The first 1000 liver transplants at Queen Mary Hospital, the teaching hospital ...


Figure 1.

The first 1000 liver transplants at Queen Mary Hospital, the teaching hospital for The University of Hong Kong, with yearly numbers of transplant types. DDLT = deceased donor liver transplant; LDLT = living donor liver transplant.


Adult recipient survival of transplants for indications other than ...


Figure 2.

Adult recipient survival of transplants for indications other than hepatocellular carcinoma.


Adult recipient survival of transplants for hepatocellular carcinoma.


Figure 3.

Adult recipient survival of transplants for hepatocellular carcinoma.


Yearly hospital mortality of liver transplants at Queen Mary Hospital, Hong ...


Figure 4.

Yearly hospital mortality of liver transplants at Queen Mary Hospital, Hong Kong.

2. Innovations

2.1. Inclusion of the middle hepatic vein in the right liver graft

In 1990, Tanaka et al14 used the right liver in a pediatric LDLT to avoid a precarious anatomy of the left hepatic artery. In 1996, our center pioneered the use of the right liver in adult LDLT to provide a graft adequate in size for the recipient and to avoid small-for-size syndrome.13 As the right anterior section represents about half the volume of the right liver, the middle hepatic vein was usually included in the right liver graft to prevent congestion of segment 5 and segment 8,15 giving the recipient enough functional liver. The donor should have a remnant liver at least 30% of the original liver. Meticulous preservation of the segment 4b hepatic vein helps to minimize the risk of venous congestion in segment 4.16 Even in the situation of a rather low insertion of the vein into the middle hepatic vein, the latter is divided caudal to the insertion, and merging of it to the right hepatic vein is feasible.17

Implantation of the right and middle hepatic veins is direct and requires no interpositional vascular graft. Merging of the two hepatic veins into a single cuff using venoplasty expedites vascular anastomosis.18 Following anastomosis of the hepatic vein to the inferior vena cava (IVC), patency of the IVC and hemodynamic stability can be restored. Back flow of venous blood through the right portal vein of the graft can be controlled with a bulldog vascular clamp during portal vein anastomosis.
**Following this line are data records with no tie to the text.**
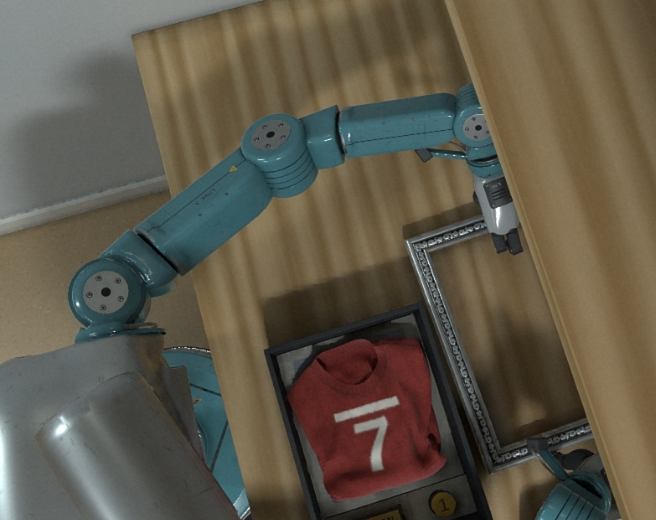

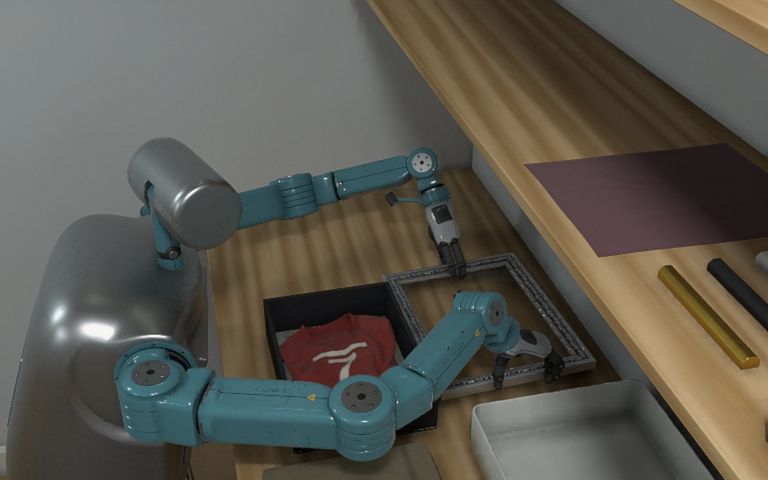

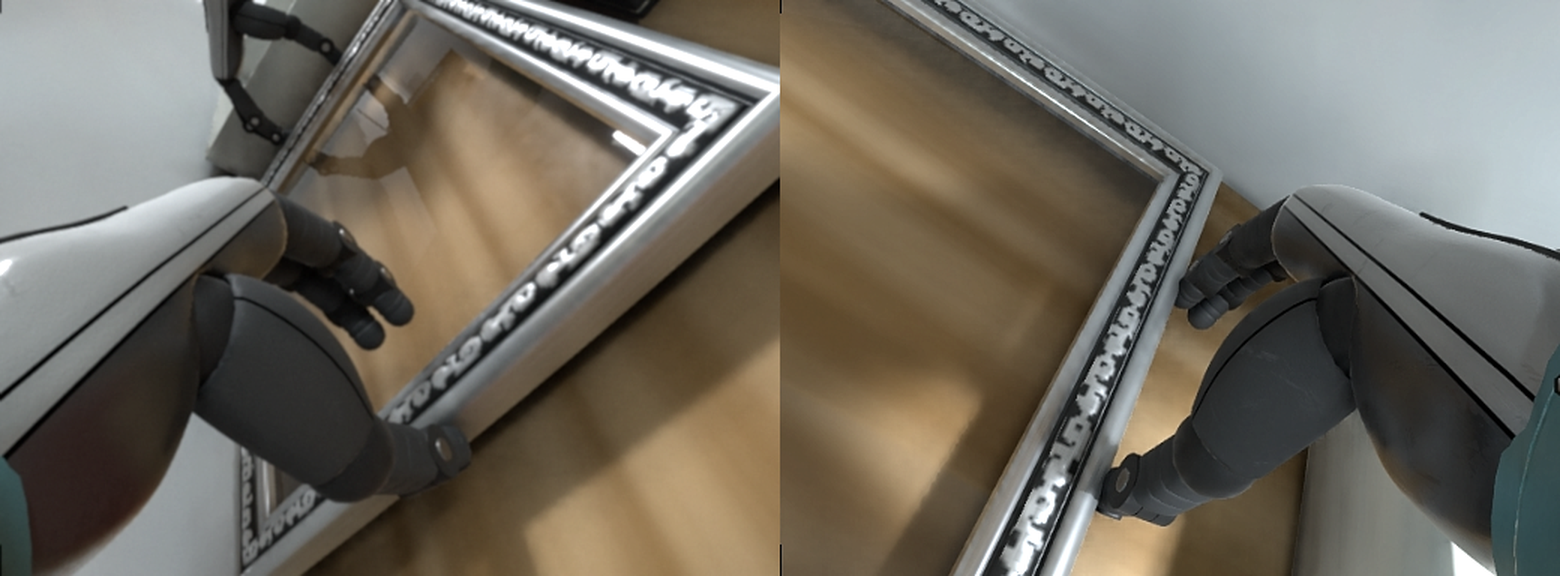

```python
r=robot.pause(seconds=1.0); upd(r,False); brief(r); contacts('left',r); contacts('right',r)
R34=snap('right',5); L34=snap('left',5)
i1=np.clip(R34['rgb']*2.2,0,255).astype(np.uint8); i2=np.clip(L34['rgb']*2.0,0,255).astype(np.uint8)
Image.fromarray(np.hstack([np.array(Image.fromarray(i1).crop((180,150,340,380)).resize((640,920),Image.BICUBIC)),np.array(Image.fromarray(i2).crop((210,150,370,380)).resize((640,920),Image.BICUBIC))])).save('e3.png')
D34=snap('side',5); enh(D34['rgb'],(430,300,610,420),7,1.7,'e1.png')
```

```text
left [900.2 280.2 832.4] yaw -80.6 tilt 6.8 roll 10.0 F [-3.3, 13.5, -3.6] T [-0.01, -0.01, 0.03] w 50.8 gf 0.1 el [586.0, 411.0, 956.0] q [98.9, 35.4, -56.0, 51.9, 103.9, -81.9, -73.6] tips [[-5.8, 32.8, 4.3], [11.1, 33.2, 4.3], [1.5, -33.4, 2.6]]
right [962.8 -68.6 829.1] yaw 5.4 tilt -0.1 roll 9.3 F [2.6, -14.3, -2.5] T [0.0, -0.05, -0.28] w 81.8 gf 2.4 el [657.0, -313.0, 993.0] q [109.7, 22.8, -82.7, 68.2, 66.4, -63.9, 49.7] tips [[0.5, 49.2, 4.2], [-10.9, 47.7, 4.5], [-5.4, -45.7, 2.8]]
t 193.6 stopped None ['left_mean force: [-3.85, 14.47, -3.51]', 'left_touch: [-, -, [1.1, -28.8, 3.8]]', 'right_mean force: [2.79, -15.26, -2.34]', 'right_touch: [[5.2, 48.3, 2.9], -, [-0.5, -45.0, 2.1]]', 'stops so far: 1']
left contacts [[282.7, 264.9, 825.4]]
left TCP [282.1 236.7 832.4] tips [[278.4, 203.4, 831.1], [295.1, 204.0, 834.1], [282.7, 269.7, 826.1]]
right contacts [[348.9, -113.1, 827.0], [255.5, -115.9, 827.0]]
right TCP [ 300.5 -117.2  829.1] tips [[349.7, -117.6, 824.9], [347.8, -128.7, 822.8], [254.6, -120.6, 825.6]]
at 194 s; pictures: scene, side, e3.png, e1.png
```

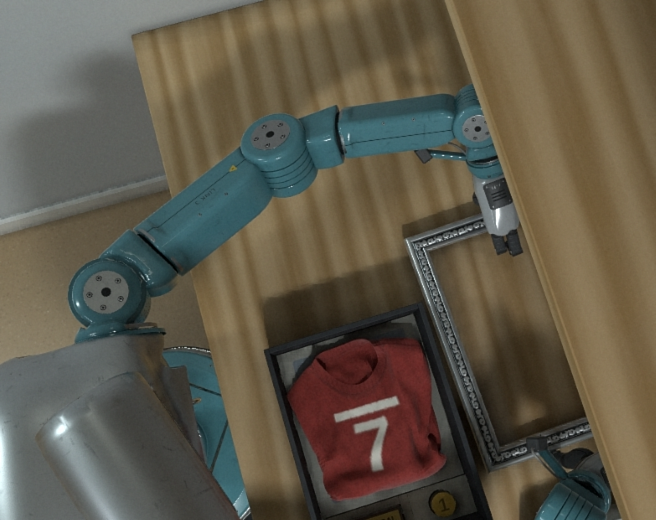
As the graft has been preserved in cold histidine-tryptophan-ketoglutarate solution with low potassium content, flushing of the graft before clamp release is not necessary.19 The shortening of cross-clamping time of the IVC by a median of 16 minutes (unpublished data) also renders venovenous bypass unnecessary.20

Conversance with hepatic venoplasty and direct anastomosis between the IVC and the hepatic vein provides convenience in sequential (or domino) LT, in which an amyloid liver is used as a graft. An amyloid liver graft usually does not contain the IVC, so the short hepatic veins can first be merged as a single cuff, which is then anastomosed to the IVC of the recipient.21

In the combined heart–liver transplant and the following sequential LT our center performed a couple of years ago, the single-cuffed hepatic vein of the amyloid liver graft was, with the same principle, anastomosed to the infrahepatic IVC obtained from the deceased heart and liver donor on the back table for the recipient of the amyloid graft. The donor of the amyloid graft did not provide the IVC as side-to-side IVC anastomosis was safer for her because her newly implanted heart would not be able to tolerate IVC cross-clamping.22

2.2. Monoagent nucleoside/nucleotide prophylaxis without hepatitis B immunoglobulin

Passive immunization with parenteral hepatitis B immunoglobulin significantly reduces the chance of HBV infection of transplanted livers.23 However, the cost and the inconvenience of such a regimen are well known. Lamivudine, the first available orally administered effective agent against HBV, has been used, usually in combination with hepatitis B immunoglobulin.24 Our center pioneered lamivudine monotherapy on patients transplanted for hepatitis B,25 and the rate of hepatitis B recurrence from emergence of mutants has been standing at 4–40%. Adoptive immunity to HBV is sometimes found in our patients who have received liver grafts from donors positive for hepatitis B surface antibodies. However, the production of hepatitis B surface antibodies varies in incidence and duration after LT,26 and the effect can only be beneficial and synergistic with lamivudine. Patients who develop lamivudine-resistant mutations can be given add-on adefovir.27

Entecavir, a much more potent nucleoside/nucleotide analogue for the control of HBV, can also be used as a monotherapy agent for LT recipients. It can bring about a 91% loss of hepatitis B surface antigens, with 98.8% having undetectable HBV DNA.28 A long-term study of 362 LT patients with chronic hepatitis B on oral nucleoside/nucleotide analogue therapy without hepatitis B immunoglobulin demonstrated a virological relapse rate at 3 years of 0% for entecavir versus 17% for lamivudine (p < 0.001), highlighting the importance of using a drug with a high barrier to resistance. The regimen without hepatitis B immunoglobulin resulted in excellent long-term survival, with an 8-year survival of 83% without any HBV-related death. 29

2.3. Donor interchange

Exchanging donated organs to overcome blood group incompatibility has taken place nearly a decade ago in kidney transplantation.30 The issue, however, is more complicated in LT, with two major problems. In LDLT, the estimated mortality of donor left hepatectomy is 0.1% and that of donor right hepatectomy is 0.5%,31 which are many times higher than the 0.02% estimated mortality of living kidney donation.32 For the recipient, LT is usually life-saving. Graft failure and the lack of a timely retransplant means death. Thus, donor interchange in LDLT carries a higher donor risk and a higher recipient risk, but with a bigger benefit.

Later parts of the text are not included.